Manager à l’heure du télétravail généralisé, et dans une situation d’incertitude telle que celle que nous connaissons aujourd’hui, présente des défis inédits pour nos entreprises et pour leurs dirigeants. L’isolation sociale, l’inquiétude pour ses proches, et la situation générale ont un coût psychologique. Les employés ne peuvent plus compter sur les liens et le soutien interpersonnel traditionnellement offert par leur lieu de travail, à cause des limites inhérentes aux technologies qui permettent le télétravail.
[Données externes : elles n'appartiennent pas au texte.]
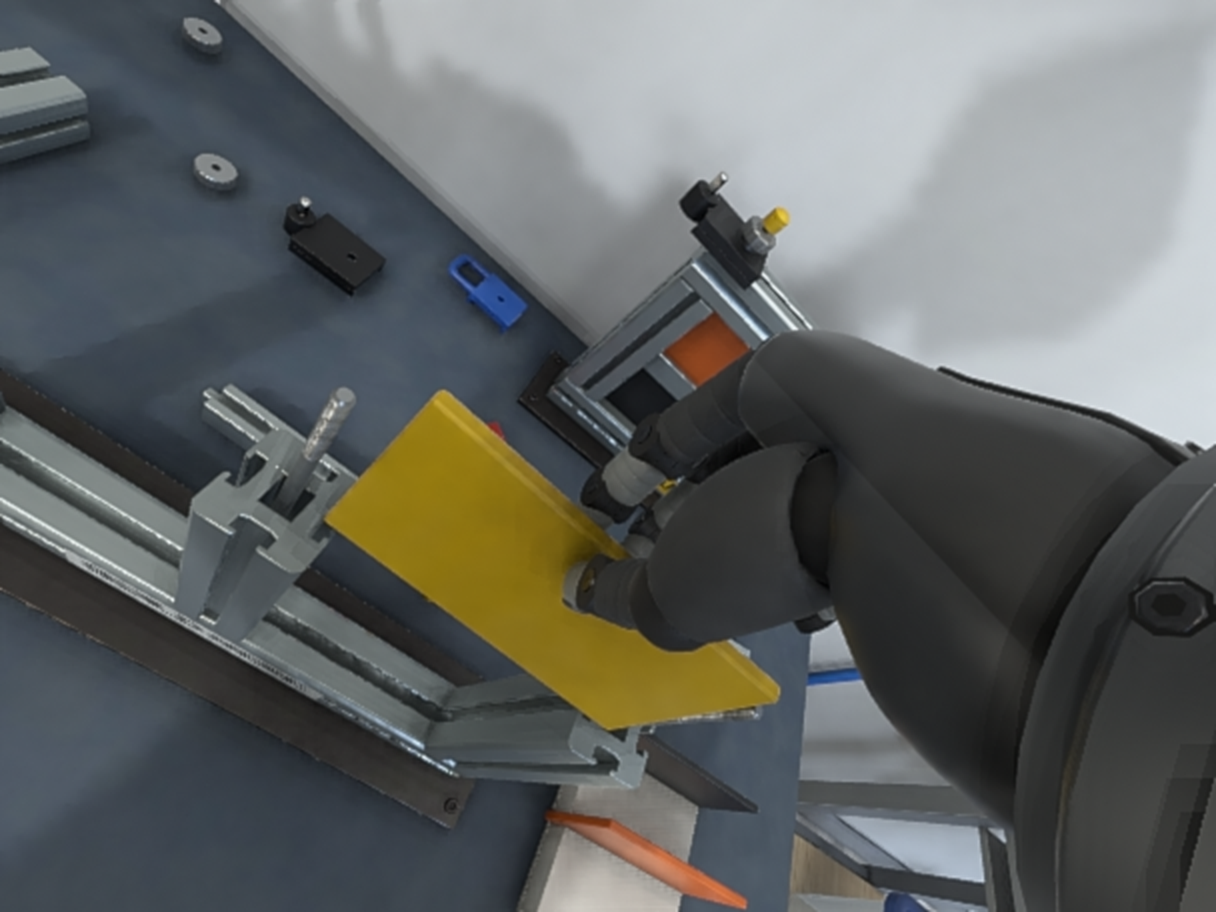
Manager se fait alors sur la base de signaux faibles – il faut désormais compter sur les courriels ou sur une réunion par vidéoconférence, qui fournissent peu d’indications sur l’état psychosocial des collaborateurs. Qui aurait cru que les discussions autour de la machine à café manqueraient tant ? Ce sont ces conversations, aussi anodines qu’elles soient, qu’elles portent sur la météo, le sport ou notre vie personnelle, qui permettent au manageur de prendre le pouls de ses employés. Désormais il faudra faire sans.

Frontière floue

Pour le manageur, l’effort de prise de perspective pour se mettre dans la peau de ses salariés devient crucial – comprendre les particularités de leur situation, et adapter ses attentes. Ces employés et collaborateurs ont-ils des enfants en bas âge ? Des personnes dépendantes ? Des proches éloignés pour lesquels la situation ne peut être qu’inquiétante ?
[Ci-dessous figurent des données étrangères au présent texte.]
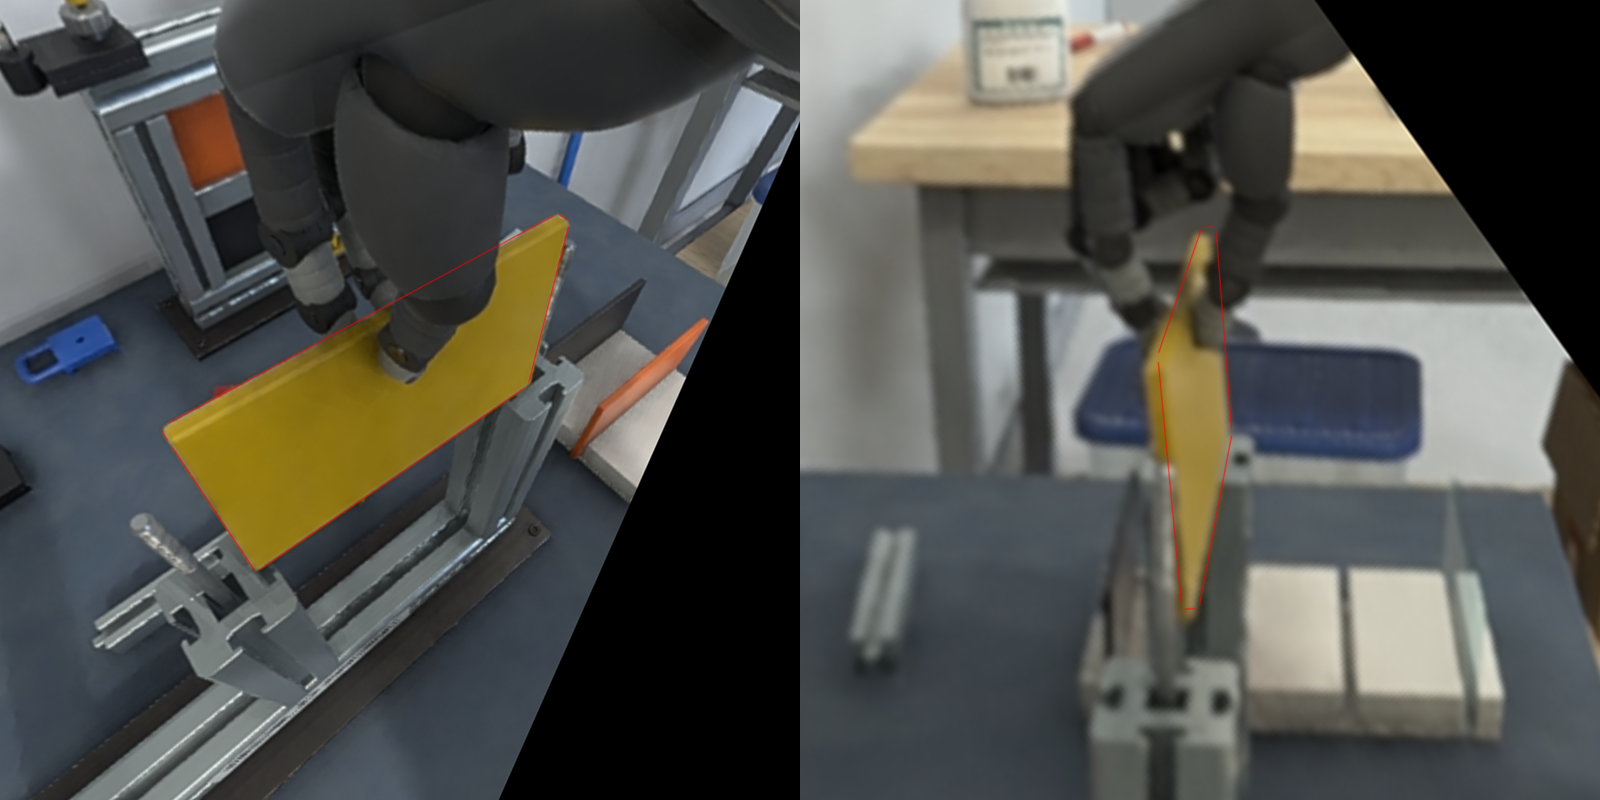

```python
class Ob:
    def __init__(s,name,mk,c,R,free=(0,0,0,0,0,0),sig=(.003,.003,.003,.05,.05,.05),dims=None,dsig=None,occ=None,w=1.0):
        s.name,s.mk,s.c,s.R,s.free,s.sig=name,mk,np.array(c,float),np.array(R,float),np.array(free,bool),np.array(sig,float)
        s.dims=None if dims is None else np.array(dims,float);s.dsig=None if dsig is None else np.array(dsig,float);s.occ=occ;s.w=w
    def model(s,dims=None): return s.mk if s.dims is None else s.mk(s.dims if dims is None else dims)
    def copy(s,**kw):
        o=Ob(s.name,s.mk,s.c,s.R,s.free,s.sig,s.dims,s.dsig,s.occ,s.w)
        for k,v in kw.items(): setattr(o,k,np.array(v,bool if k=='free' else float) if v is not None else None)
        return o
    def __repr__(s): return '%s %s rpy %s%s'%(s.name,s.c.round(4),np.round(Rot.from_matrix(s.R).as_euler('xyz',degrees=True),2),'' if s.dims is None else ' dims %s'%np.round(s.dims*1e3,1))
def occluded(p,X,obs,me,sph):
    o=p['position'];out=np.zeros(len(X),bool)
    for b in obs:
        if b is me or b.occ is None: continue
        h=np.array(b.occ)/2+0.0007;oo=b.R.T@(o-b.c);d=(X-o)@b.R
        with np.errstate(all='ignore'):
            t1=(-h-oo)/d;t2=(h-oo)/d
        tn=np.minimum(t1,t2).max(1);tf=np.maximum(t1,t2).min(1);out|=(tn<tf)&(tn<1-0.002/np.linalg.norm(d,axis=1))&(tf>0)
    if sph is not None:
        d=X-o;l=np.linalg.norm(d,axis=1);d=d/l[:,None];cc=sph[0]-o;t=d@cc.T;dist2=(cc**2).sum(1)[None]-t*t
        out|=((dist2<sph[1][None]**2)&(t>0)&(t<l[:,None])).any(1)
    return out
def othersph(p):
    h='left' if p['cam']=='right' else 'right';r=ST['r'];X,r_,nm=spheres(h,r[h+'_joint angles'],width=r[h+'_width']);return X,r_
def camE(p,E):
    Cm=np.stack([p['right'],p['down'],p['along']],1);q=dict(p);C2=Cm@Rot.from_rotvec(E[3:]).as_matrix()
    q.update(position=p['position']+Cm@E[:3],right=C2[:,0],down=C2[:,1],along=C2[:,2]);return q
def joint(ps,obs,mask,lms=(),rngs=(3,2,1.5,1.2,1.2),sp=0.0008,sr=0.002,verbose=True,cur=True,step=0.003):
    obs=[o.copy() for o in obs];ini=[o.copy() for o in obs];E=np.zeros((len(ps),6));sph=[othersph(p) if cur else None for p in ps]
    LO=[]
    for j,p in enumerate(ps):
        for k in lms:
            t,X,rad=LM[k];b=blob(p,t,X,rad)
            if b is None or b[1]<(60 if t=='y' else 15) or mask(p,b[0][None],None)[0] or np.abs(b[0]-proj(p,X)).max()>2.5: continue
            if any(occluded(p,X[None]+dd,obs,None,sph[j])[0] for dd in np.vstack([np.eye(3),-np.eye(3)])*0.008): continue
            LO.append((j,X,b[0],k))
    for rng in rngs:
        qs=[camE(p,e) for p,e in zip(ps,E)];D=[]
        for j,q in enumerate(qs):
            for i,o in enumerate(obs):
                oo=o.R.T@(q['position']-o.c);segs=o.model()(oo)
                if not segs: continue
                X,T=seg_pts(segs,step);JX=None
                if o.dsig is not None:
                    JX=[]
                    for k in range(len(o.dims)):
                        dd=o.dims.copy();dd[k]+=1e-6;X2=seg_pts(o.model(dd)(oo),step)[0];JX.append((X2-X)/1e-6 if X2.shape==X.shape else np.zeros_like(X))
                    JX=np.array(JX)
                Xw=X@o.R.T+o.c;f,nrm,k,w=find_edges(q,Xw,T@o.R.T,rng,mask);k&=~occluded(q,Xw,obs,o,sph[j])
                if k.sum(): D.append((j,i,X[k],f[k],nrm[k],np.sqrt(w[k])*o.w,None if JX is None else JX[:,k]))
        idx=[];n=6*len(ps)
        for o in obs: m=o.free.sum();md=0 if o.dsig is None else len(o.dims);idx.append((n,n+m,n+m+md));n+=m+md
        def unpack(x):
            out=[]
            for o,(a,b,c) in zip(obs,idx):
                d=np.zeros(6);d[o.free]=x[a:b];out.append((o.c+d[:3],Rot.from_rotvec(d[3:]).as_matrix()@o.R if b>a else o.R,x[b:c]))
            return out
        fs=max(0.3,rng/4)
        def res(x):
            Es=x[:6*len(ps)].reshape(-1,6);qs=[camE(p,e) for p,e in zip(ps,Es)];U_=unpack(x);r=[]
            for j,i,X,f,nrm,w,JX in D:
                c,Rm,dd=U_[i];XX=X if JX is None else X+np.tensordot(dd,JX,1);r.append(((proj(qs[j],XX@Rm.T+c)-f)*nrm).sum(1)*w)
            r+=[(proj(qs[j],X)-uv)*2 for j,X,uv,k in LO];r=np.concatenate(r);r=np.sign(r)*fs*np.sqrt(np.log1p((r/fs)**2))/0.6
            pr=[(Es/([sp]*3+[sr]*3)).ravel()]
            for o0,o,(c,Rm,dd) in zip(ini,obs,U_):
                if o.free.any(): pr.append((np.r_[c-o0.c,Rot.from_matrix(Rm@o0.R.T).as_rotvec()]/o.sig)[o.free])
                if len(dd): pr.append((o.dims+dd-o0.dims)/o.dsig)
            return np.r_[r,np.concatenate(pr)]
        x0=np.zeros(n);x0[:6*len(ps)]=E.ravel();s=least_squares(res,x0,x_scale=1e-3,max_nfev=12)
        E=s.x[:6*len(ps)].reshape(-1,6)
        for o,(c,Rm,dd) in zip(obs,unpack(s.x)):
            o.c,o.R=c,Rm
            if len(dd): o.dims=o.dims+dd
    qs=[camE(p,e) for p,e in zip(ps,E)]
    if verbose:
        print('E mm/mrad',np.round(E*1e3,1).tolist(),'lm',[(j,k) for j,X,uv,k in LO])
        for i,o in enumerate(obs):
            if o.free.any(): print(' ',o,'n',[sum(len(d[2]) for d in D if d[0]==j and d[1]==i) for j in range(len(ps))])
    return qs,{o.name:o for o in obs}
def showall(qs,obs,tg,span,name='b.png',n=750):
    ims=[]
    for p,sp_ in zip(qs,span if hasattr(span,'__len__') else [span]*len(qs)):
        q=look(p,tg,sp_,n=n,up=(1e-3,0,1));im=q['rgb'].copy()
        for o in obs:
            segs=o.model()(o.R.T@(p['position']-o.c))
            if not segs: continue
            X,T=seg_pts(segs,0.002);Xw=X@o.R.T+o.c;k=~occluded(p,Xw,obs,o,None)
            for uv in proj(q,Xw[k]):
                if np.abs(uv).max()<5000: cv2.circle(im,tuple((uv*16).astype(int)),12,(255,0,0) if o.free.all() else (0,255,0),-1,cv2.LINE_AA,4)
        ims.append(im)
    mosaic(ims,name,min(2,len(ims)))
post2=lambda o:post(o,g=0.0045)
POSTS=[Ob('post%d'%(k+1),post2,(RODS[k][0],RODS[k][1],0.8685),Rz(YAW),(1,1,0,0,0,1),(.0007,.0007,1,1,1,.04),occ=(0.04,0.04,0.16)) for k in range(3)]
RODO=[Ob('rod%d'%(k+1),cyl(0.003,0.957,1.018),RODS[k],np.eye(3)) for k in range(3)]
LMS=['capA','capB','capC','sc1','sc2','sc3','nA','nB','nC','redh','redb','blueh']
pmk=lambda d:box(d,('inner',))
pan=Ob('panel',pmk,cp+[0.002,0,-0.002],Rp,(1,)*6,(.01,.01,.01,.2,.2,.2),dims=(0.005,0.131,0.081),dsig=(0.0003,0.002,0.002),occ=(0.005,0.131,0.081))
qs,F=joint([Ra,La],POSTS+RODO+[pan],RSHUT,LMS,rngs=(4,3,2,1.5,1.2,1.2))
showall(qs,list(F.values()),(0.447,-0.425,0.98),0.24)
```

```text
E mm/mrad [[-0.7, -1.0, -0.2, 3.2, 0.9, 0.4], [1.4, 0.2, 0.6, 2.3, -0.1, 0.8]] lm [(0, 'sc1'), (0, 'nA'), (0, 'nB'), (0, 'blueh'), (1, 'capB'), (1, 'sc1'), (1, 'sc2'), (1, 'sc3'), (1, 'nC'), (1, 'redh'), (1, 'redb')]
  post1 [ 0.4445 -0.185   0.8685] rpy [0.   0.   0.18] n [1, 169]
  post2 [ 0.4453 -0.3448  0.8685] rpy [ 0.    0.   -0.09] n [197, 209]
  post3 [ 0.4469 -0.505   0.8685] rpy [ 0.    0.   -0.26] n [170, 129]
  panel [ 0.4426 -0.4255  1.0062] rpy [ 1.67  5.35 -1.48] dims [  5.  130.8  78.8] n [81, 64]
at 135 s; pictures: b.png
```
Sans une capacité d’écoute, il sera impossible pour les manageurs de capter ces « signaux faibles » concernant l’état émotionnel des salariés, par écrans interposés

Il faut reconnaître que le télétravail va regrouper de nombreuses réalités différentes dans le contexte actuel – qu’on soit seul chez soi ou confiné en famille – et qu’il ne sera pas possible ou souhaitable de demander les mêmes investissement et réactivité à tout le monde.
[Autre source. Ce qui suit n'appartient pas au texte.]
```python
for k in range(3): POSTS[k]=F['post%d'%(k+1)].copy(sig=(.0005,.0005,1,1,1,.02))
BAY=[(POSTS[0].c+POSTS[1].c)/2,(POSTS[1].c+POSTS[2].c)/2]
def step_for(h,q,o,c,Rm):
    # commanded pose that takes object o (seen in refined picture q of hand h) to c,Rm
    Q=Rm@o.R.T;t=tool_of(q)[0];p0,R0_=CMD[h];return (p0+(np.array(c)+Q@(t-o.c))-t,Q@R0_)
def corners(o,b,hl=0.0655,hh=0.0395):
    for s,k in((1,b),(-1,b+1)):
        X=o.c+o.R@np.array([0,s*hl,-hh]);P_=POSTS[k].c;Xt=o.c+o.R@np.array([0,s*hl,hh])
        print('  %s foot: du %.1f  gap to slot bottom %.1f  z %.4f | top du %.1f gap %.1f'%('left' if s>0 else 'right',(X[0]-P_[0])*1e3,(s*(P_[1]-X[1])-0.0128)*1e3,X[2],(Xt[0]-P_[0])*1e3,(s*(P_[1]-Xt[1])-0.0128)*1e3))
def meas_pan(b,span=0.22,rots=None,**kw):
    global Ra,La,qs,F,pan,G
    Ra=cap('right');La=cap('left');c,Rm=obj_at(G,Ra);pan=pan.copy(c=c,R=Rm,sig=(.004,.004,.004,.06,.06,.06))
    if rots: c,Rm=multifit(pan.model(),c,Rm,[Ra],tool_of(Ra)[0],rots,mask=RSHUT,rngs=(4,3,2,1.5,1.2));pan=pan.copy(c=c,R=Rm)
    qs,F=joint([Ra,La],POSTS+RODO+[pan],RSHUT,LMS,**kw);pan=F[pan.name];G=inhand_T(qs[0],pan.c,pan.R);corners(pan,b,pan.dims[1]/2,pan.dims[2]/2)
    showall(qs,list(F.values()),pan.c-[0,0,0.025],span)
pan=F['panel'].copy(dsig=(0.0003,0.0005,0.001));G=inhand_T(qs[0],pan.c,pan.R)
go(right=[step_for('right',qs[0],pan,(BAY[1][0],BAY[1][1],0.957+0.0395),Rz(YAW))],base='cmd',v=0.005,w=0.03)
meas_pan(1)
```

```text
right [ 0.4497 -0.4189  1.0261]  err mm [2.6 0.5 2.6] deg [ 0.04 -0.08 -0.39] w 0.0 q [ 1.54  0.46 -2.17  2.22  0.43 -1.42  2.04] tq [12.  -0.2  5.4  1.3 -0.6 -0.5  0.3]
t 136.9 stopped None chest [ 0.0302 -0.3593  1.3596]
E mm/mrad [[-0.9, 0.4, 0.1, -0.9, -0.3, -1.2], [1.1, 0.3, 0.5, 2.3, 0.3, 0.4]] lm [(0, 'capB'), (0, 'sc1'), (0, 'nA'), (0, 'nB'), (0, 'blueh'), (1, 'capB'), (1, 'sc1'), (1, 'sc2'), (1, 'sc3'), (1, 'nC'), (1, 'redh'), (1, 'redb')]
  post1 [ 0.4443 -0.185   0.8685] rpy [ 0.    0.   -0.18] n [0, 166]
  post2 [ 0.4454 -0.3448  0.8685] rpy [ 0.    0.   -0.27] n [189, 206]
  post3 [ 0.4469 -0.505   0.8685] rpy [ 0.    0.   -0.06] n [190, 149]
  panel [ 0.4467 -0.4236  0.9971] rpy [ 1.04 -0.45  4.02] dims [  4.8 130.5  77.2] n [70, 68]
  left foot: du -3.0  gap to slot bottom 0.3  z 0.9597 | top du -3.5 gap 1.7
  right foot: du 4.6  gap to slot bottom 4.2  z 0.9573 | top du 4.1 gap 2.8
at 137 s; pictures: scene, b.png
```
Dans le contexte actuel, la frontière entre travail et vie personnelle est encore plus floue : en travaillant de chez soi, notre vie personnelle nous accompagne au travail, et le stress d’une crise inédite fait peser des doutes sur le futur de nos emplois. Il faut alors flexibiliser les attentes que nous avons les uns envers les autres, sans quoi les risques psychosociaux ne feront qu’enfler.